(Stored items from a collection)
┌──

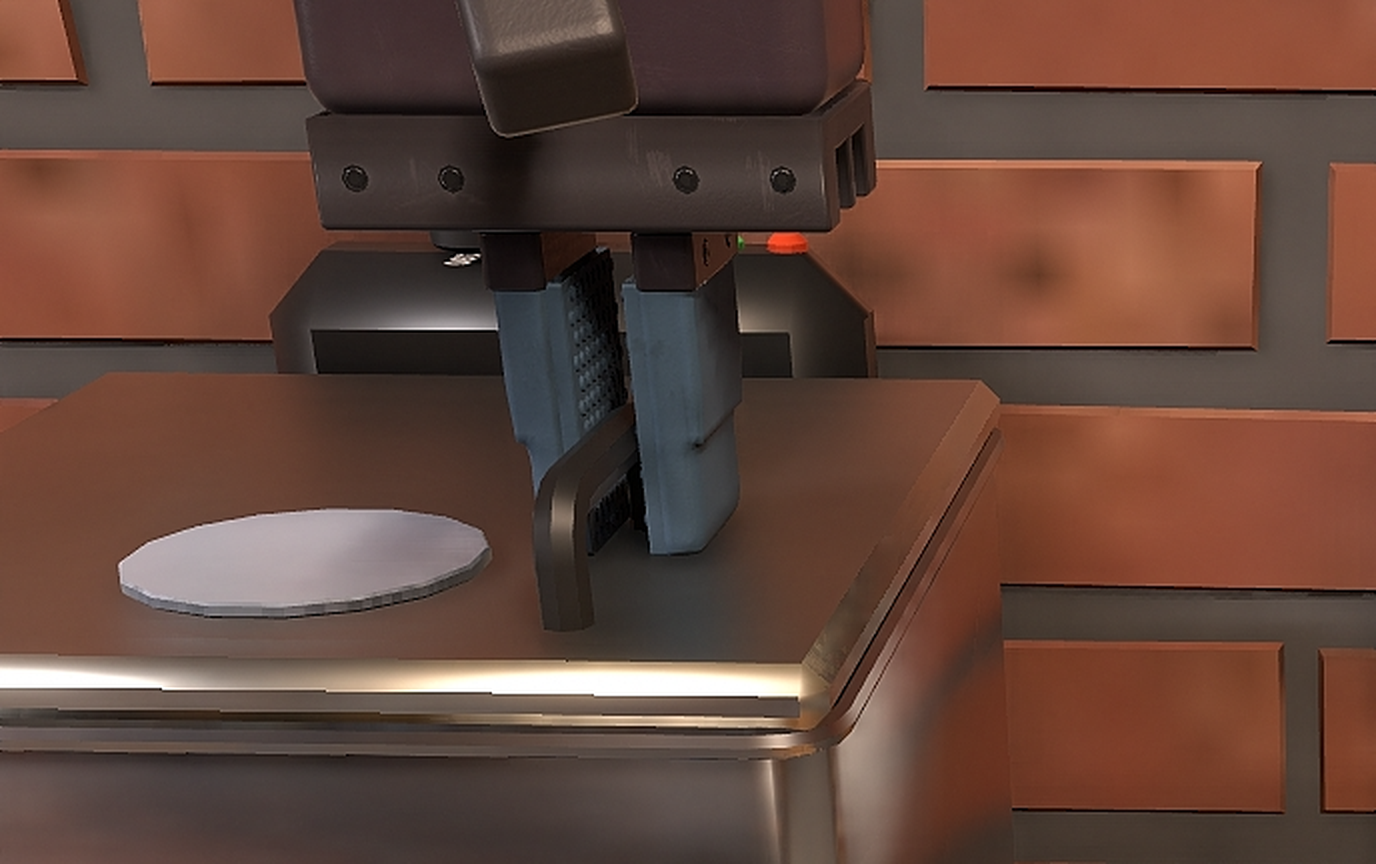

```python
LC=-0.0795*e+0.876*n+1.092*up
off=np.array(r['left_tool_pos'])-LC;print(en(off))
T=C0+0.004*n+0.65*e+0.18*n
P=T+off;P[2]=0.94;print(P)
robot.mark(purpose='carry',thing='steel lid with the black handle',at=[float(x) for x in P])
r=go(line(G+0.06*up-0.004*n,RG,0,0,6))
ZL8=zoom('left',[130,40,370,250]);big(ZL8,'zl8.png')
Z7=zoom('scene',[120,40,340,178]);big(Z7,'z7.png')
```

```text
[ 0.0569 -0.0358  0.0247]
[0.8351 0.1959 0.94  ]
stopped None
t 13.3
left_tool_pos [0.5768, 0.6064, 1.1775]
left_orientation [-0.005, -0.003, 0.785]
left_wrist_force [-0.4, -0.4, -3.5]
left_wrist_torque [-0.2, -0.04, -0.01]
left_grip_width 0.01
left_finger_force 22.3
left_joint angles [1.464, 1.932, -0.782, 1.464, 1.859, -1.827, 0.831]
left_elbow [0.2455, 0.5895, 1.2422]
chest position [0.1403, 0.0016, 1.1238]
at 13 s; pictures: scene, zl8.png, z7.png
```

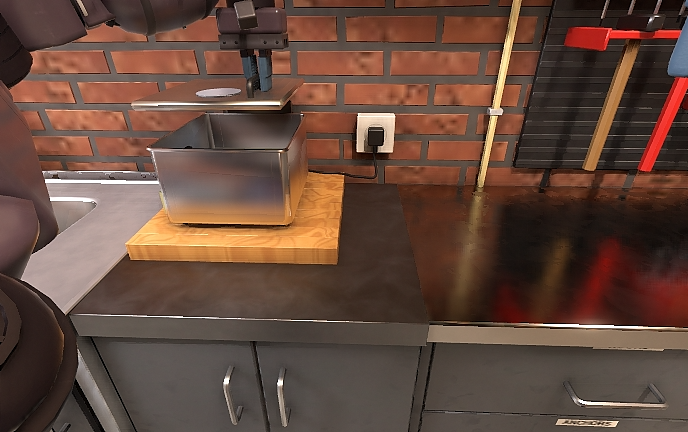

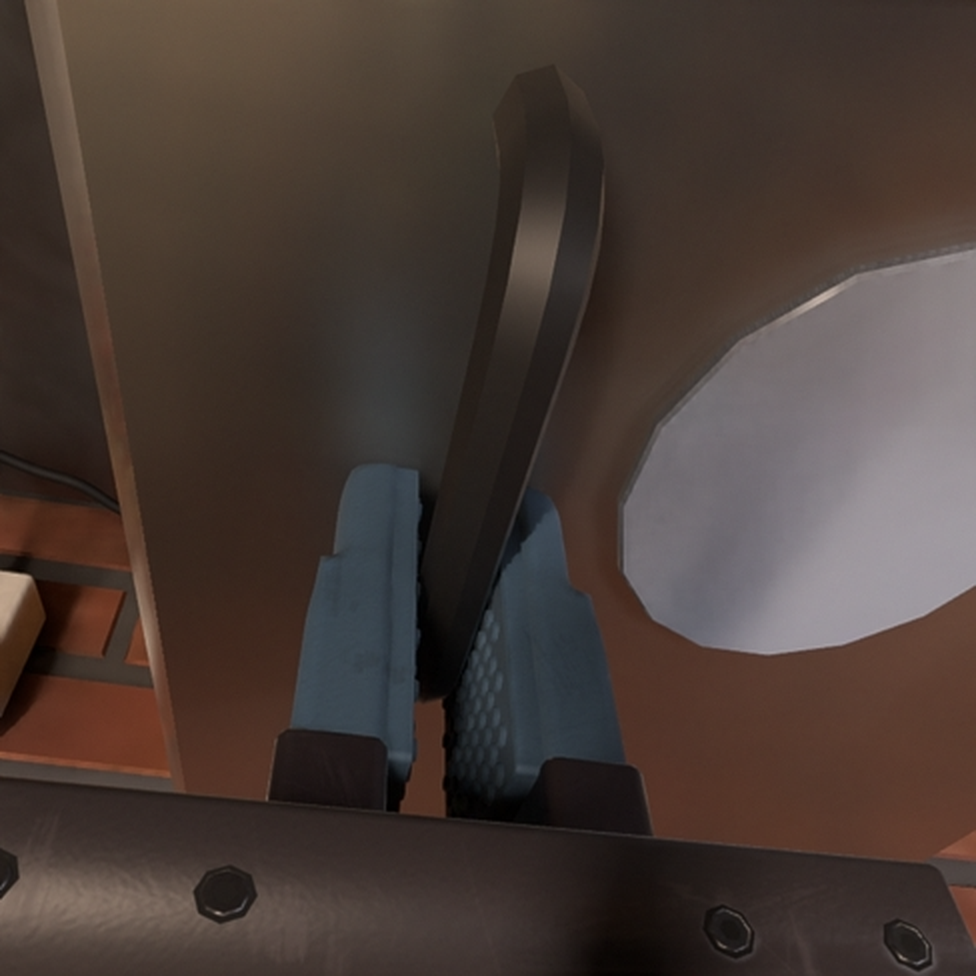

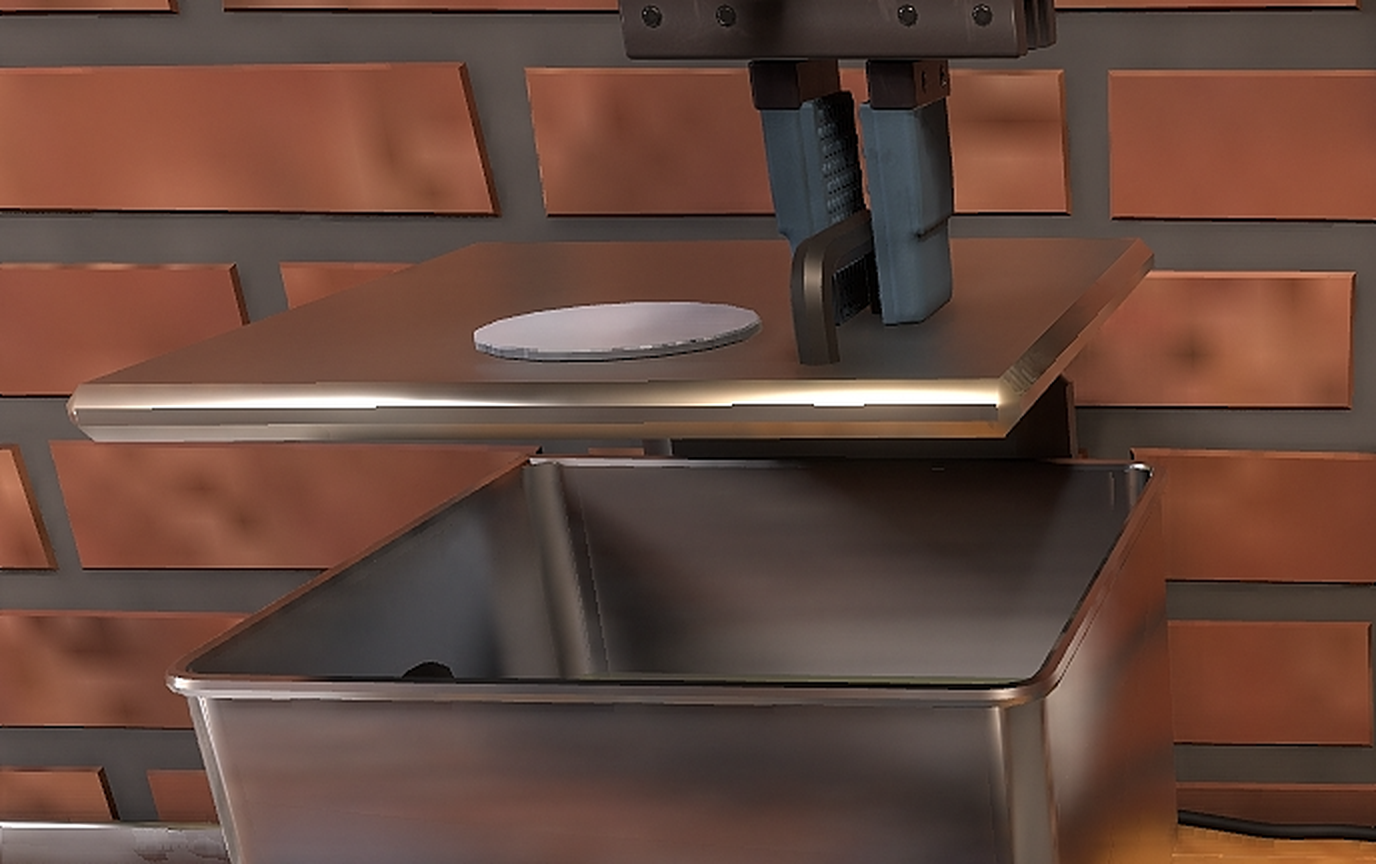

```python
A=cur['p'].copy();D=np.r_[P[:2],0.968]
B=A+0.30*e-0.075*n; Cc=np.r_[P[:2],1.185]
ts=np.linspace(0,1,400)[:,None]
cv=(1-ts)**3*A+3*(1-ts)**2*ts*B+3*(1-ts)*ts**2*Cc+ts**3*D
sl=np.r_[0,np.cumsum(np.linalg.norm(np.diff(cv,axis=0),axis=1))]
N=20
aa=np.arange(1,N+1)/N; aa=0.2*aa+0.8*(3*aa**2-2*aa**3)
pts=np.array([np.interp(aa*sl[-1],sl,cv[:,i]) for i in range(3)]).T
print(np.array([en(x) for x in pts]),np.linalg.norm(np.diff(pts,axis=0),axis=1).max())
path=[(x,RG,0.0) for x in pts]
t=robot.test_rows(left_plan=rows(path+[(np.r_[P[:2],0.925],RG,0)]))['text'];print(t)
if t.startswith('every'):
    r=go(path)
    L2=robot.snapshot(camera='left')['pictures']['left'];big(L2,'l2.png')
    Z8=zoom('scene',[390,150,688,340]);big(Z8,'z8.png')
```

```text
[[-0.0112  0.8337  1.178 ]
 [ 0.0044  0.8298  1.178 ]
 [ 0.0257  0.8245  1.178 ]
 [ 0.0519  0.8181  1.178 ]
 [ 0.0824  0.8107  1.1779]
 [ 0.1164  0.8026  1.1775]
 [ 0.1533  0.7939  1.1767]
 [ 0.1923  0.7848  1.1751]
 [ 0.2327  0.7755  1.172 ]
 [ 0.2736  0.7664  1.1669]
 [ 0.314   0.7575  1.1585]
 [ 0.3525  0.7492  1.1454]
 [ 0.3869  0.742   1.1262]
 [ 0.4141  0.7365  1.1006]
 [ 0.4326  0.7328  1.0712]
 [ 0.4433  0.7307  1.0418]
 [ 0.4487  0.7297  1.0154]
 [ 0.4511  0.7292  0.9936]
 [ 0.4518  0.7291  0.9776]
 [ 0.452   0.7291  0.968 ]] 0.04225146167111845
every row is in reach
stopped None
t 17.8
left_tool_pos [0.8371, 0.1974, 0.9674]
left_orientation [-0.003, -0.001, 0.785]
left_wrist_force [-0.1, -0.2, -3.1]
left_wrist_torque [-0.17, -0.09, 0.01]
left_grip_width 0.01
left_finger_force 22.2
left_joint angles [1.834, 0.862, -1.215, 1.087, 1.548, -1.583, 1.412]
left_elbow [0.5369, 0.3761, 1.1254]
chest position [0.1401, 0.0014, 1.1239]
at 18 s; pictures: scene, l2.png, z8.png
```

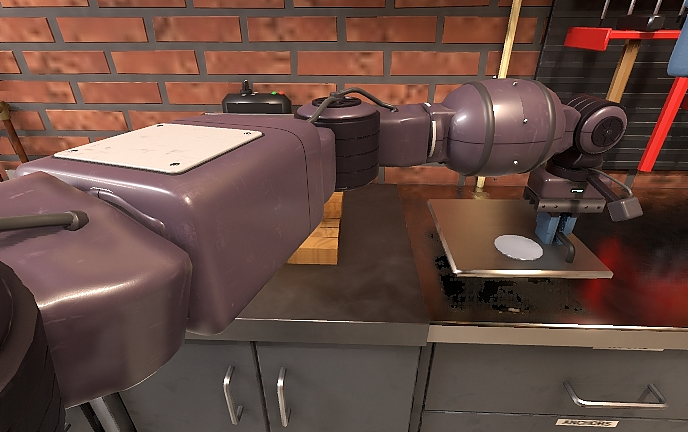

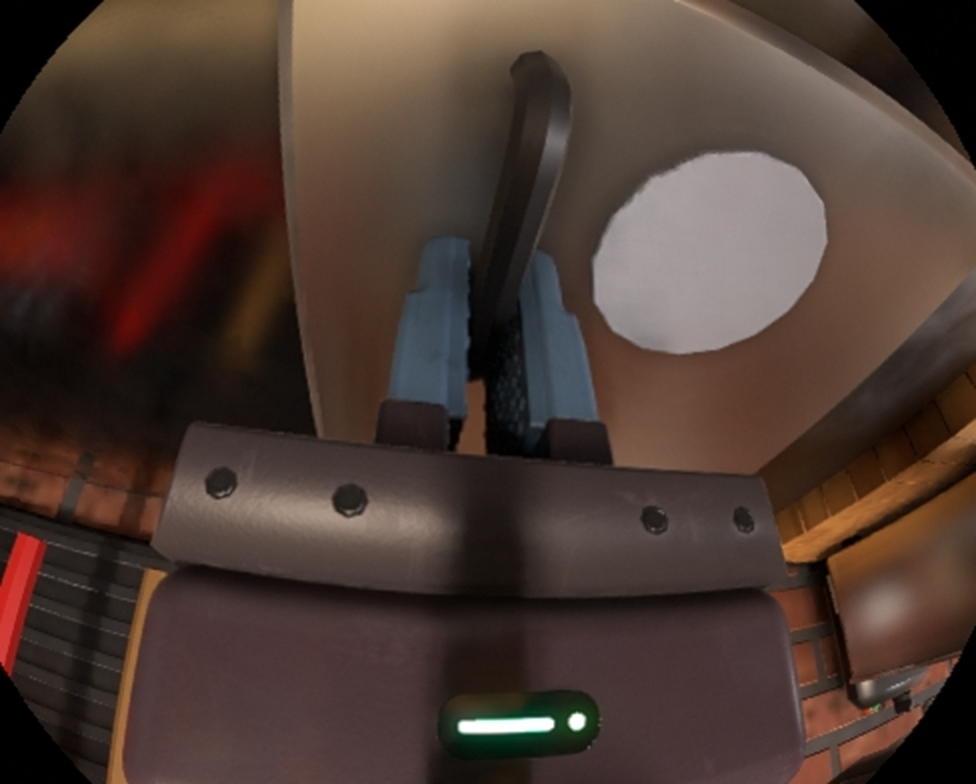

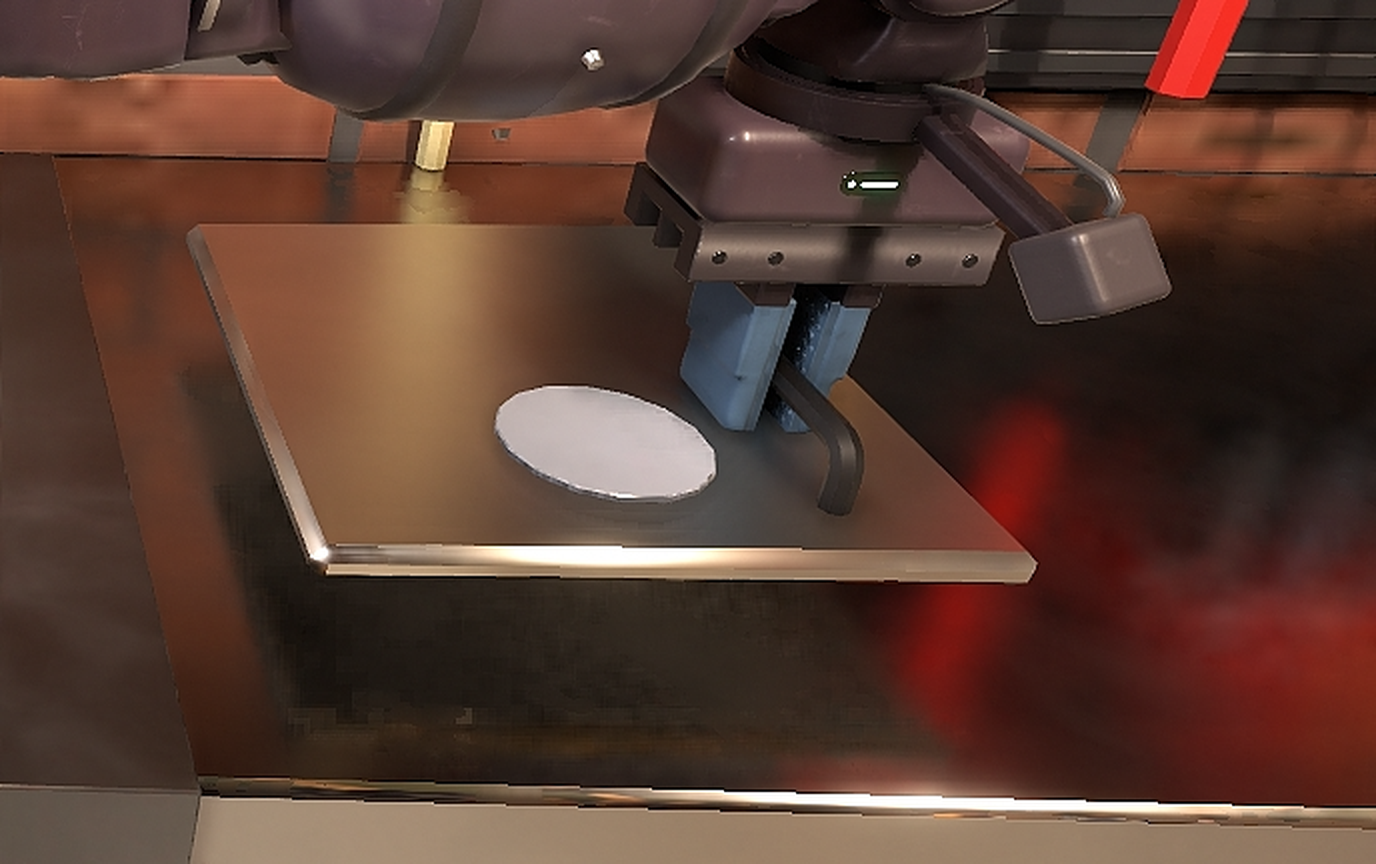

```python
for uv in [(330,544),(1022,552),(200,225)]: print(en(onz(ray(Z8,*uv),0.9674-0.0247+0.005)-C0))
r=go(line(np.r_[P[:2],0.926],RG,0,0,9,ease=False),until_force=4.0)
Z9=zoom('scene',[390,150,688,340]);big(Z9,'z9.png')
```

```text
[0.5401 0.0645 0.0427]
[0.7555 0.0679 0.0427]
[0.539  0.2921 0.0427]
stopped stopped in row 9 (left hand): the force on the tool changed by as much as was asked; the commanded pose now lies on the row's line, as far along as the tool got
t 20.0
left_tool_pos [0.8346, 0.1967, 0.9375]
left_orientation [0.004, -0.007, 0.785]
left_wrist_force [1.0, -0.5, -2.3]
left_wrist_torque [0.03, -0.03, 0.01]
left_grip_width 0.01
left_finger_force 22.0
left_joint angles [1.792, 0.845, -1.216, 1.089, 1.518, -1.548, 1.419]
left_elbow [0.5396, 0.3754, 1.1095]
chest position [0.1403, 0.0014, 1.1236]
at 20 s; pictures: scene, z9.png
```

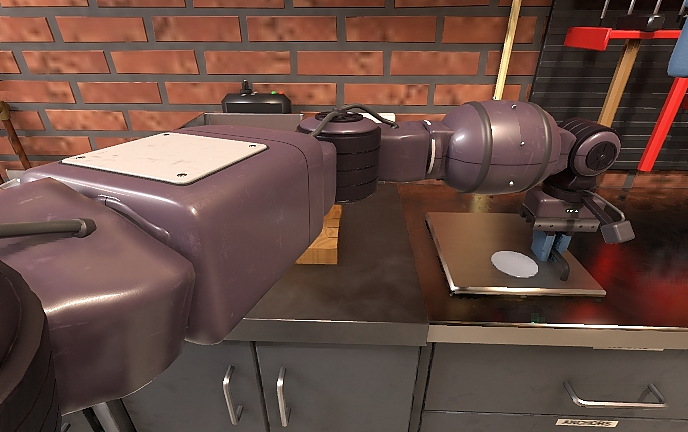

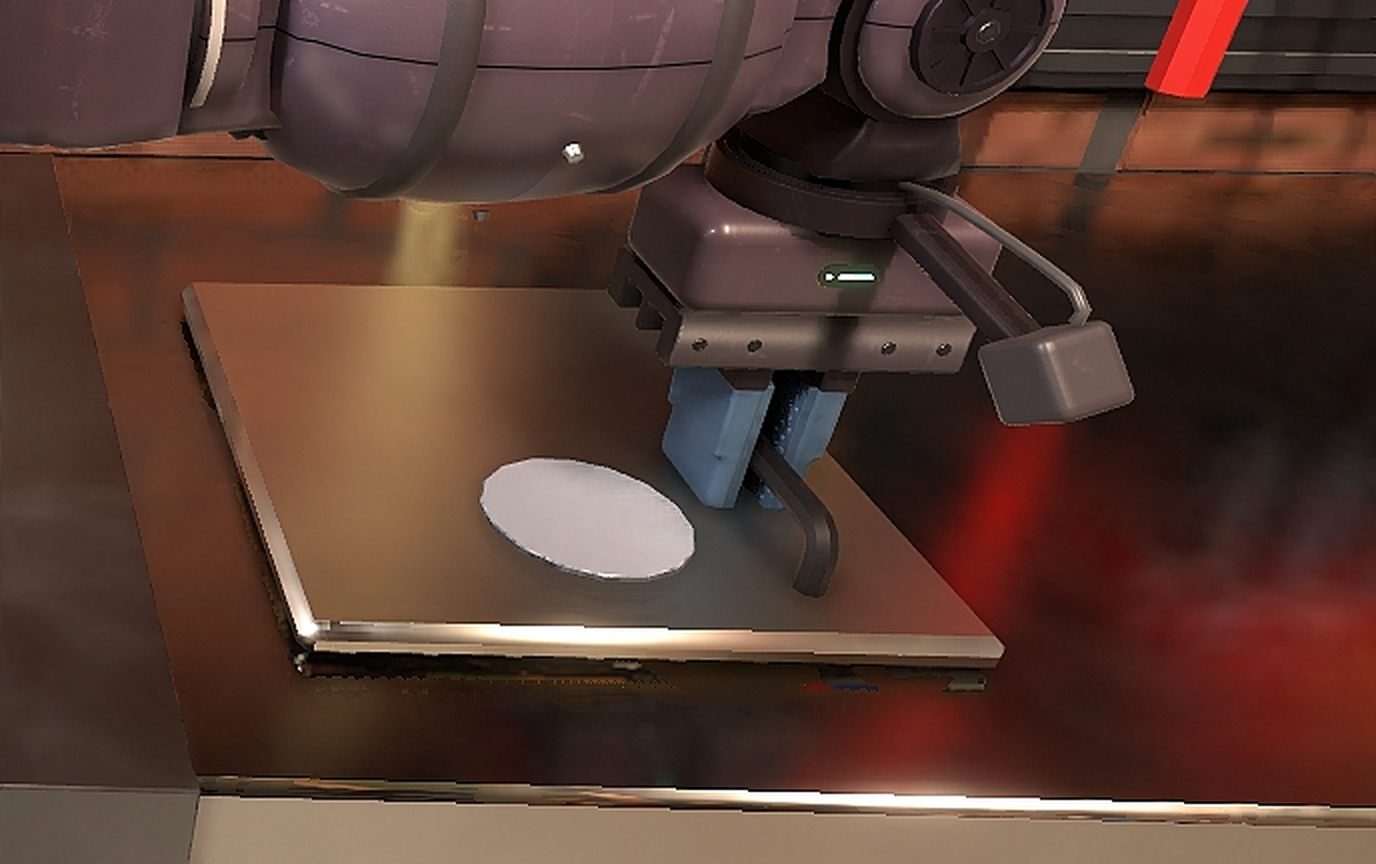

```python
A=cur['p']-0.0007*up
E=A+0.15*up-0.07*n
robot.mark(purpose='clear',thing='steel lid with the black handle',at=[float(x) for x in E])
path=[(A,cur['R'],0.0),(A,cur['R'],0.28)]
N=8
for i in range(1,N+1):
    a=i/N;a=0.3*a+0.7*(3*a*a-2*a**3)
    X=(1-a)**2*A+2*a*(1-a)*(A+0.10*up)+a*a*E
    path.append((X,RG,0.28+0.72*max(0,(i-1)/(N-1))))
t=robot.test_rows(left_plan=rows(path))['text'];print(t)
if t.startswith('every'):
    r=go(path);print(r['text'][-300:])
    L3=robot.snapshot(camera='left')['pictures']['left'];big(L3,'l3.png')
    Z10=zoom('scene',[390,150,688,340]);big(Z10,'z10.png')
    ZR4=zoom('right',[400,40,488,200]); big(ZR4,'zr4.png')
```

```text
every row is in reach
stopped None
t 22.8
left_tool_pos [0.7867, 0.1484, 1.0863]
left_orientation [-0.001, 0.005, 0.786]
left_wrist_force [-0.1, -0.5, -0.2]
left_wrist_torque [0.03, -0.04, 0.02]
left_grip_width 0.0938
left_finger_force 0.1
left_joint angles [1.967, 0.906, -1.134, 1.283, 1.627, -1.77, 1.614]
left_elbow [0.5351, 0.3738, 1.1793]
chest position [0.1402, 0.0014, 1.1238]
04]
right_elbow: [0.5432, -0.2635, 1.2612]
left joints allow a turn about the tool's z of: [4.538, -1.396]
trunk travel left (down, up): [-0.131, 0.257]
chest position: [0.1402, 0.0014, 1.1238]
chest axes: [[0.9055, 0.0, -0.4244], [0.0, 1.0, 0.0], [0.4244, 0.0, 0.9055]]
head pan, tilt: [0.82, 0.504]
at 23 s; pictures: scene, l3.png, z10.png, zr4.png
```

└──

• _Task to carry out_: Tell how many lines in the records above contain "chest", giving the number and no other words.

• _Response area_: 6